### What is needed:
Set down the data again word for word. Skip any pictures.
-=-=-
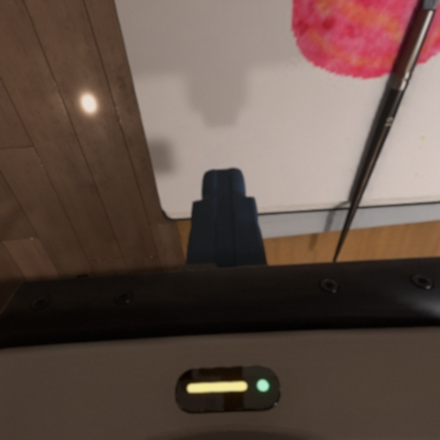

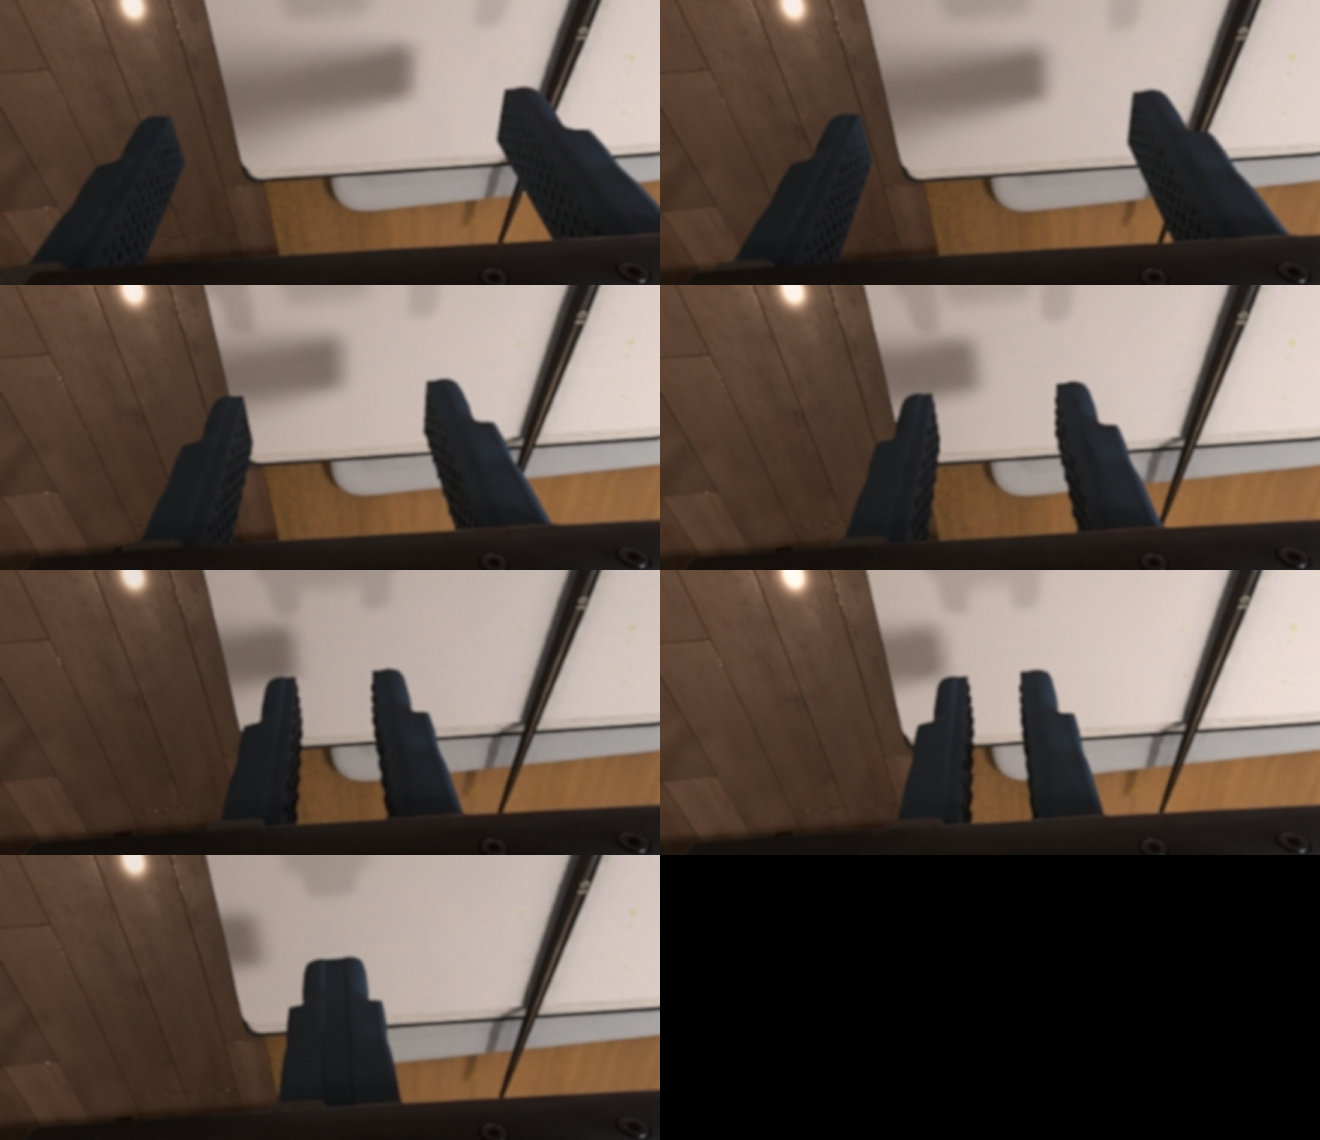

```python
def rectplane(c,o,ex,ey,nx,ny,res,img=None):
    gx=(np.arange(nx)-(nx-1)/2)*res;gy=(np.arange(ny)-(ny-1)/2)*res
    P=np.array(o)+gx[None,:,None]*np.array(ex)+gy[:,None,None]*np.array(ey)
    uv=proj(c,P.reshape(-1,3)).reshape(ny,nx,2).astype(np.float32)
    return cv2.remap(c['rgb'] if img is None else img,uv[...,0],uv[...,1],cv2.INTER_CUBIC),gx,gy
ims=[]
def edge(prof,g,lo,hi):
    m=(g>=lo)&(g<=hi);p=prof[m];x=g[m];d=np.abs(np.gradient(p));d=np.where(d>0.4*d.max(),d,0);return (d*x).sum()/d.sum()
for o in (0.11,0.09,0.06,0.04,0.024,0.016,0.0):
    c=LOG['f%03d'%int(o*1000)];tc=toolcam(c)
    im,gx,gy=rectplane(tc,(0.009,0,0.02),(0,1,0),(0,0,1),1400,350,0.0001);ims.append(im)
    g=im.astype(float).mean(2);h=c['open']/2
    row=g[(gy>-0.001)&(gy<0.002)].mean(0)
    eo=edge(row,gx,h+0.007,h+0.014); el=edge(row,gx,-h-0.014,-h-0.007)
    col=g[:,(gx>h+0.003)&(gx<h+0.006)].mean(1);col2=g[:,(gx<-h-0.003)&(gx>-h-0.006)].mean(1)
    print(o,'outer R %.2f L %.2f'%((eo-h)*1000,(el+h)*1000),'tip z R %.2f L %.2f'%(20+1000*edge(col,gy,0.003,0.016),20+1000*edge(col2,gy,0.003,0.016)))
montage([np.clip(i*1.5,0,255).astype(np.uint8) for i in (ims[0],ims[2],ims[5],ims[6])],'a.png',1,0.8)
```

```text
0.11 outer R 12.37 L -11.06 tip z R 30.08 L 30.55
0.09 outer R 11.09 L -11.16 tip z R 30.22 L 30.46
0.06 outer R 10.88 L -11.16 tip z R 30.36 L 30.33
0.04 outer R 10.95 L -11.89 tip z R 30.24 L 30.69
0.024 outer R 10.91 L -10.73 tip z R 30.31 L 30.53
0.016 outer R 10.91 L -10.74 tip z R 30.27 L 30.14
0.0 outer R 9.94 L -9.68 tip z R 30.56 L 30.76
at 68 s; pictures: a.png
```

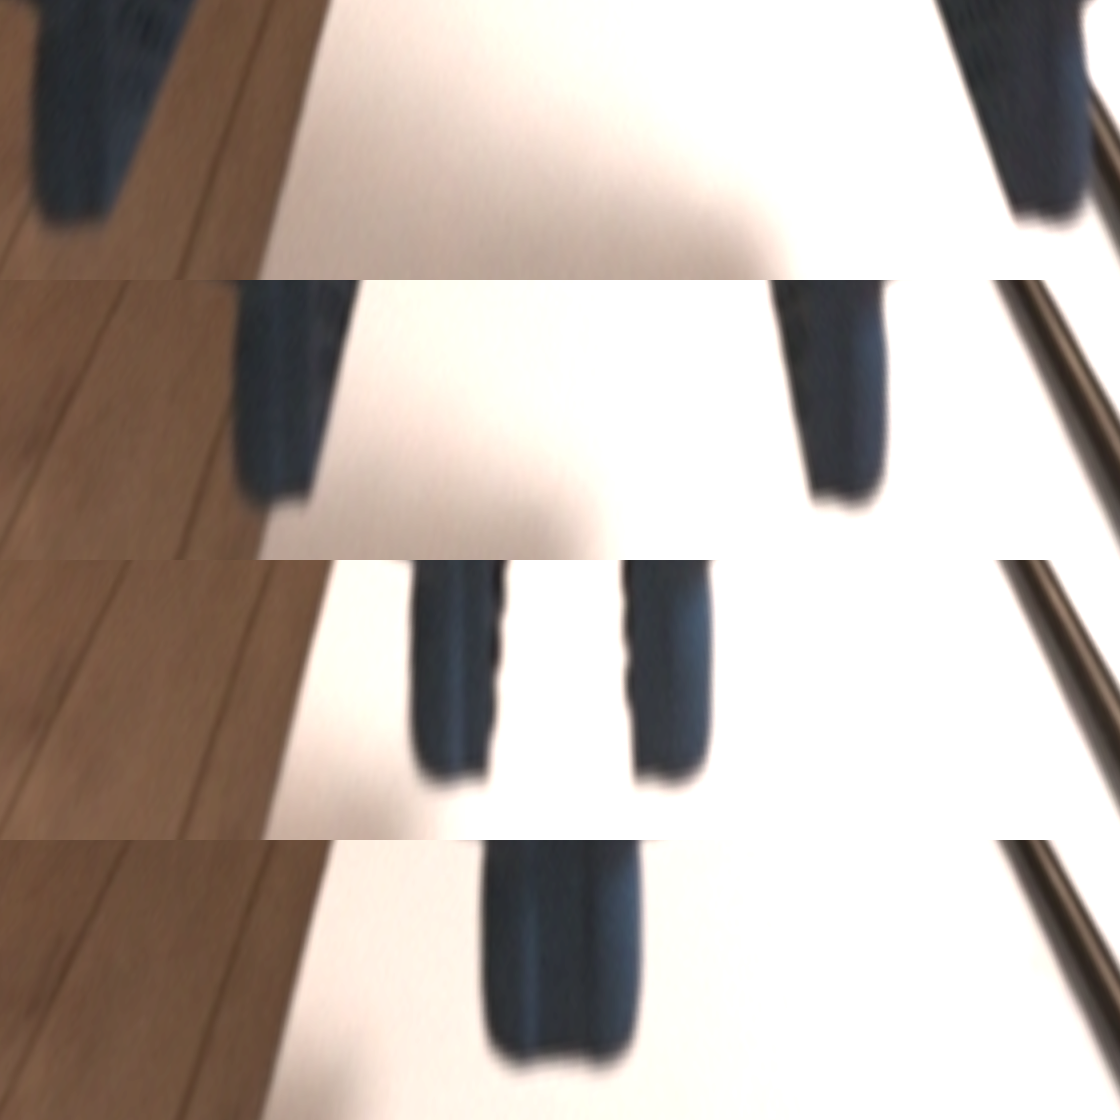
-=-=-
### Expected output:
```python
def rectplane(c,o,ex,ey,nx,ny,res,img=None):
    gx=(np.arange(nx)-(nx-1)/2)*res;gy=(np.arange(ny)-(ny-1)/2)*res
    P=np.array(o)+gx[None,:,None]*np.array(ex)+gy[:,None,None]*np.array(ey)
    uv=proj(c,P.reshape(-1,3)).reshape(ny,nx,2).astype(np.float32)
    return cv2.remap(c['rgb'] if img is None else img,uv[...,0],uv[...,1],cv2.INTER_CUBIC),gx,gy
ims=[]
def edge(prof,g,lo,hi):
    m=(g>=lo)&(g<=hi);p=prof[m];x=g[m];d=np.abs(np.gradient(p));d=np.where(d>0.4*d.max(),d,0);return (d*x).sum()/d.sum()
for o in (0.11,0.09,0.06,0.04,0.024,0.016,0.0):
    c=LOG['f%03d'%int(o*1000)];tc=toolcam(c)
    im,gx,gy=rectplane(tc,(0.009,0,0.02),(0,1,0),(0,0,1),1400,350,0.0001);ims.append(im)
    g=im.astype(float).mean(2);h=c['open']/2
    row=g[(gy>-0.001)&(gy<0.002)].mean(0)
    eo=edge(row,gx,h+0.007,h+0.014); el=edge(row,gx,-h-0.014,-h-0.007)
    col=g[:,(gx>h+0.003)&(gx<h+0.006)].mean(1);col2=g[:,(gx<-h-0.003)&(gx>-h-0.006)].mean(1)
    print(o,'outer R %.2f L %.2f'%((eo-h)*1000,(el+h)*1000),'tip z R %.2f L %.2f'%(20+1000*edge(col,gy,0.003,0.016),20+1000*edge(col2,gy,0.003,0.016)))
montage([np.clip(i*1.5,0,255).astype(np.uint8) for i in (ims[0],ims[2],ims[5],ims[6])],'a.png',1,0.8)
```

```text
0.11 outer R 12.37 L -11.06 tip z R 30.08 L 30.55
0.09 outer R 11.09 L -11.16 tip z R 30.22 L 30.46
0.06 outer R 10.88 L -11.16 tip z R 30.36 L 30.33
0.04 outer R 10.95 L -11.89 tip z R 30.24 L 30.69
0.024 outer R 10.91 L -10.73 tip z R 30.31 L 30.53
0.016 outer R 10.91 L -10.74 tip z R 30.27 L 30.14
0.0 outer R 9.94 L -9.68 tip z R 30.56 L 30.76
at 68 s; pictures: a.png
```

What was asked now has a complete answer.